Single-family home sales were up 1.9 percent. Existing condo and co-op sales rose 3.6 percent.
Lawrence Yun, NAR chief economist, said there was some impact from Hurricane Sandy. "Home sales continue to trend up and most October transactions were completed by the time the storm hit, but the growing demand with limited inventory is pressuring home prices in much of the country," he said. "We expect an impact on Northeastern home sales in the coming months from a pause and delays in storm-impacted regions."
How has this rise in sales affected the national median home price? It is now $178,600 -- up 11.1 percent from October 2011. This is also the eighth consecutive monthly year-over-year increase.

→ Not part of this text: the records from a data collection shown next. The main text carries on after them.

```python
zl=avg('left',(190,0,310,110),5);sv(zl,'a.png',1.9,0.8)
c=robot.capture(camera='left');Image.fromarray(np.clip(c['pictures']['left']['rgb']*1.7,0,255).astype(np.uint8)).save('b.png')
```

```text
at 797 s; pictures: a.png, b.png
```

"Rising home prices have already resulted in a $760 billion growth in home equity during the past year," Yun said. "Given that each percentage point of price appreciation translates into an additional $190 billion in home equity, we could see close to a $1 trillion gain next year."
Distressed home sales continue to affect both sales and pricing of homes across the nation. October saw 24 percent of its sales come from distressed properties. Twelve percent of these were from foreclosures and 12 were short sales.

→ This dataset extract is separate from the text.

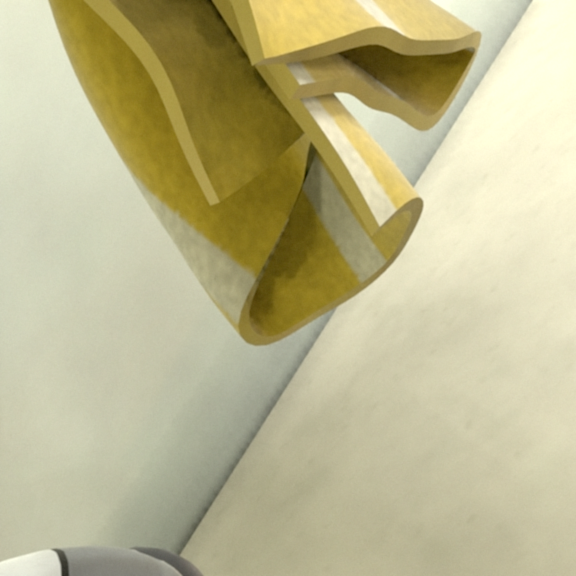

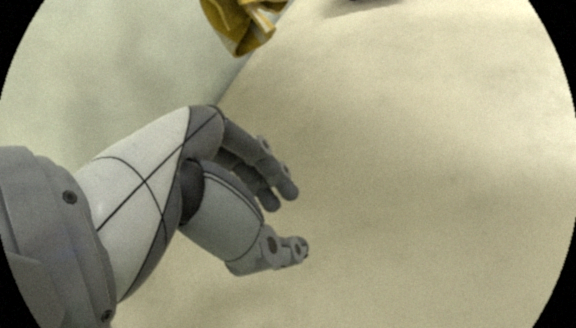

They were 28 percent in October 2011. Foreclosures sold for an average discount of 20 percent below market value in October, while short sales were discounted 14 percent.
NAR President Gary Thomas, broker-owner of Evergreen Realty in Villa Park, Calif., said record low mortgage interest rates shouldn't be taken for granted. "Even with rising home prices, we'll continue to see favorable housing affordability conditions over the coming year, but they won't last forever," he said.
"Inflationary pressures are expected to build during the next two years. As a result, mortgage interest rates will also rise with inflation. Buyers who are currently held back by tight mortgage credit standards should work to improve their credit scores so they'll be able to qualify for a mortgage while conditions are still favorable."
With stringent mortgage underwriting standards, Thomas said it's very important to understand credit issues and how credit scores work. "Realtors ® are a good source to learn about lenders with more reasonable terms and ways to increase your likelihood of obtaining safe and sound financing. Buyers can also visit NAR's consumer website, Houselogic.com, and search for "credit score.'"
The median time on market was 71 days in October, little changed from 70 days in September, but down 26.0 percent from 96 days in October 2011. Thirty-two percent of homes sold in October were on the market for less than a month, while 20 percent were on the market for six months or longer.